Марья Митревна, наконец, обозлилась. Перед ней были не муж и ревизор, а два пропойца. Она ответила в том же шутливом тоне, как говорил Кульков:
— А ты около себя поближе поищи вора-то, Степан Иваныч… Не тот вор, кто ворует, я кто вора покрывает.
— Правильно. Беру, только беру, душа моя ангельская, натурой: вот сигарок хорошеньких пришлешь — возьму, винца хорошего — тоже, балычка донского, икорки астраханской — все возьму да еще тебе же спасибо скажу. А вот денег, мать моя, не случалось брать… Не случалось, родная. Ни богу, ни черту не грешен… Хе-хе!.. Пьян да умен — два угодья в нем. Так-то, Марья Митревна…
— Чужая душа потемки, Степан Иваныч. Ежели кто и берет, так руки-ноги не оставляет…
— Пустое, мать… А я так буду говорить: ездил я вот сейчас по дороге на Колчедан… так… прокатиться… Кабы снег не пошел, так до Елисея Иваныча бы вплоть доехал. Хорошие у него пельмени жена делает… Еду я, а впереди кошевка… хе-хе! Я за ней, а она от меня… хе-хе! Из глаз так и ушла… Кабы я злой человек был, так разве бы выпустил добычу из рук? Начальство к празднику бы награду дало за поимку хищника…
— А может, так кто ехал?
— У меня нюх, сударыня, есть…
— Просто поблазнило тебе, Степан Иваныч…
— Я и сам то же думаю… Ну, да не в этом дело. Люблю я пошутить… хе-хе!.. А в другой раз и пожалеешь…

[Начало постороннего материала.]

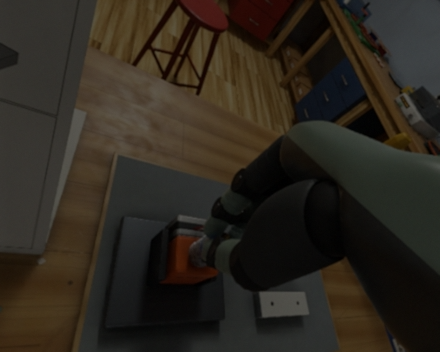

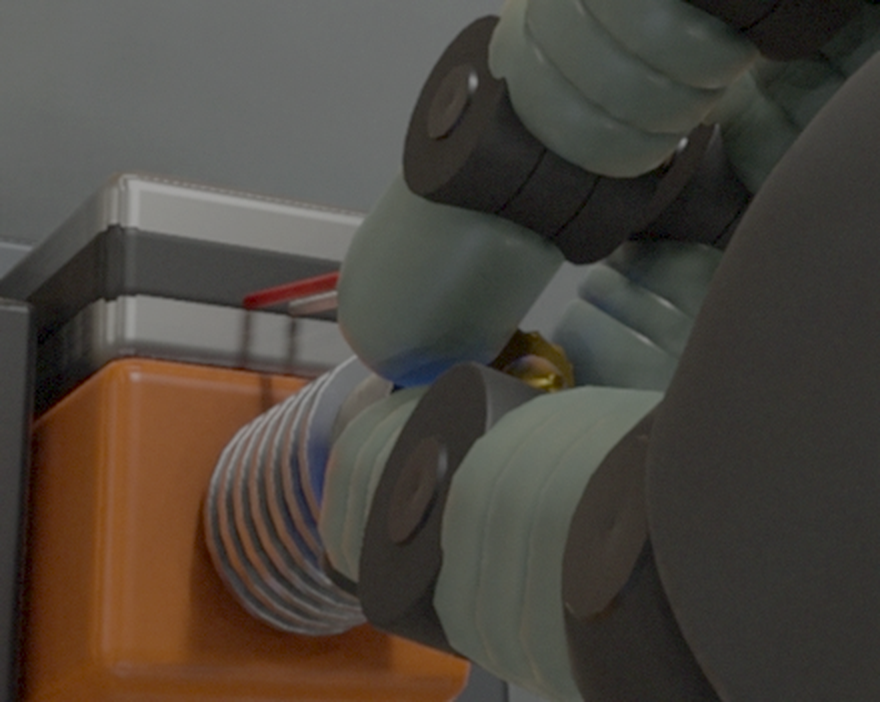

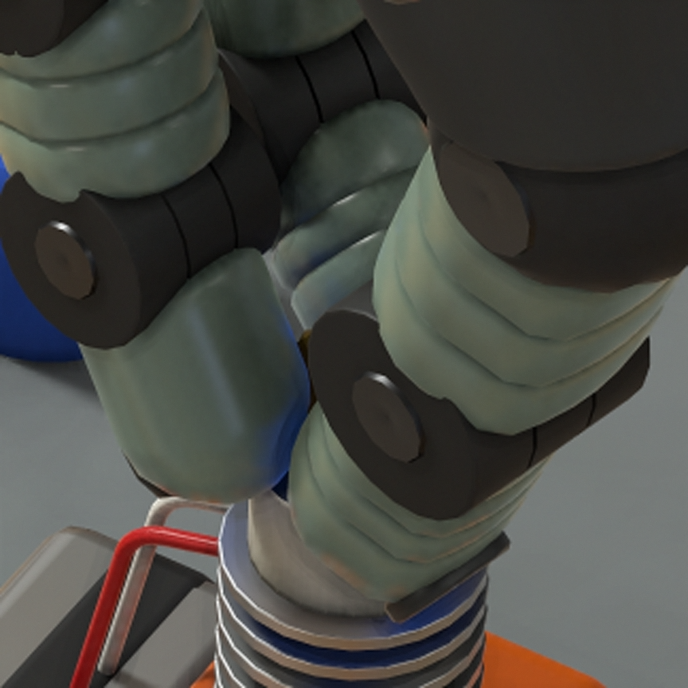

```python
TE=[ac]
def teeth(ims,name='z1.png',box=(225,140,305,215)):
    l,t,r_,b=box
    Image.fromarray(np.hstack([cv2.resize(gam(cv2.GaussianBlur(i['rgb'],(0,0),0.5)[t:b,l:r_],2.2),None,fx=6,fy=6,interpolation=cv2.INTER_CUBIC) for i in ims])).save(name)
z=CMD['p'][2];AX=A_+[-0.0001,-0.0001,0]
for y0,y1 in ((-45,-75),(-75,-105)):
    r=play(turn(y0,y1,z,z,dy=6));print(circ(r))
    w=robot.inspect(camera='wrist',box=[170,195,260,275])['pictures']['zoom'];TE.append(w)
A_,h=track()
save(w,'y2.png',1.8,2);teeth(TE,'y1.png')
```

Кульков хлопнул Марью Митревну по плечу и, наклонившись к уху, шепнул;
— А настоящий, хороший петух никогда курицы не обидит… Вот ты и мотай себе на ус, мать. Хе-хе!

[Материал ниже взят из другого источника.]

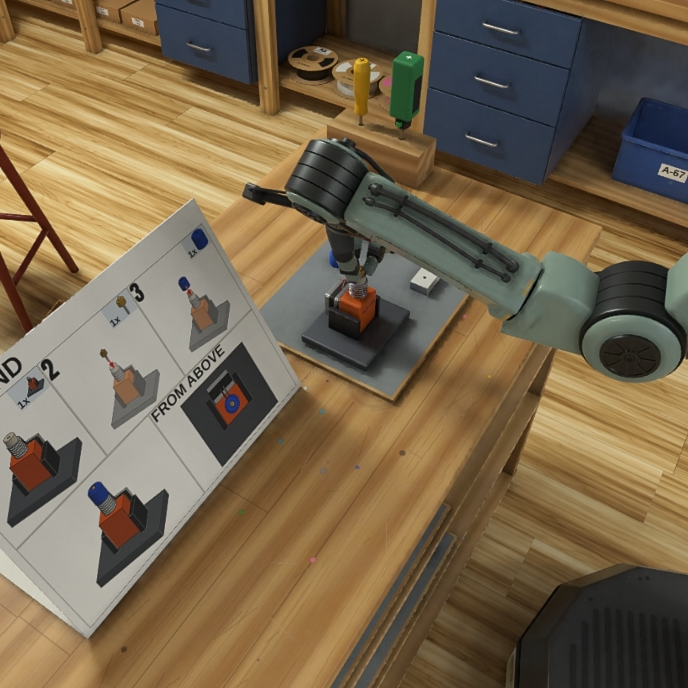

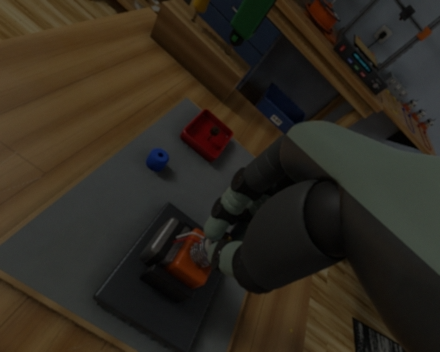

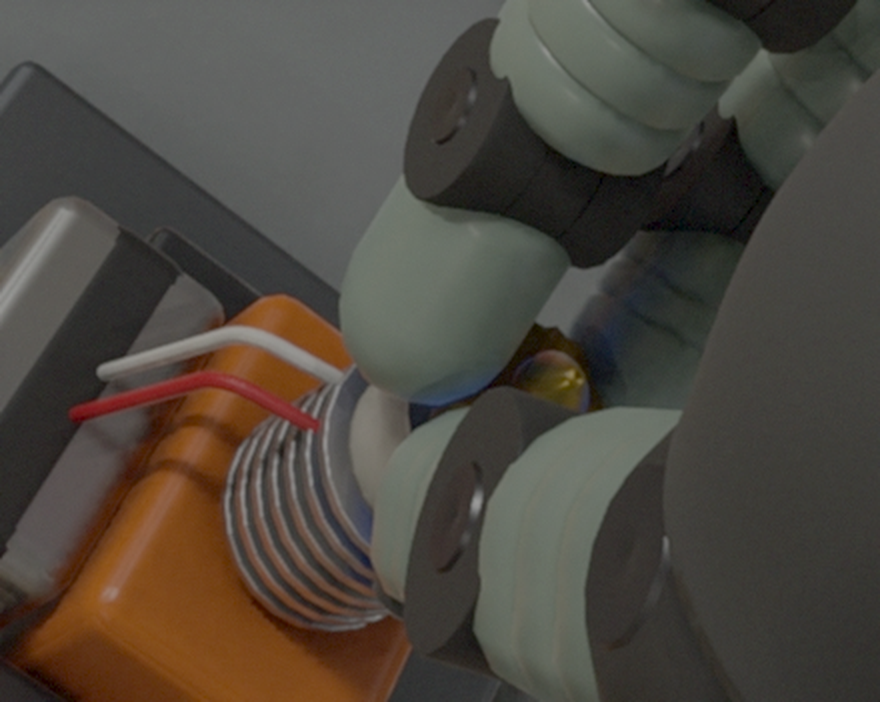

Кульков действительно взяток не брал, что было хорошо известно всем, но под пьяную руку любил поломаться. Марья Митревна поняла одно, что он ее узнал давеча, но хотел только попугать на всякий случай. А впрочем, кто знает, что у него было на уме…
Скоро Кульков совсем напился и, обнимая Савву Ермилыча, говорил заплетавшимся языком:
— Э, ангел мой, я все понимаю и все вижу… Вы друг у друга с промыслов золото да платину воруете, ну и воруйте. Мое дело сторона. Много будет вам чести, ежели я еще себя буду беспокоить из-за вашего-то воровства.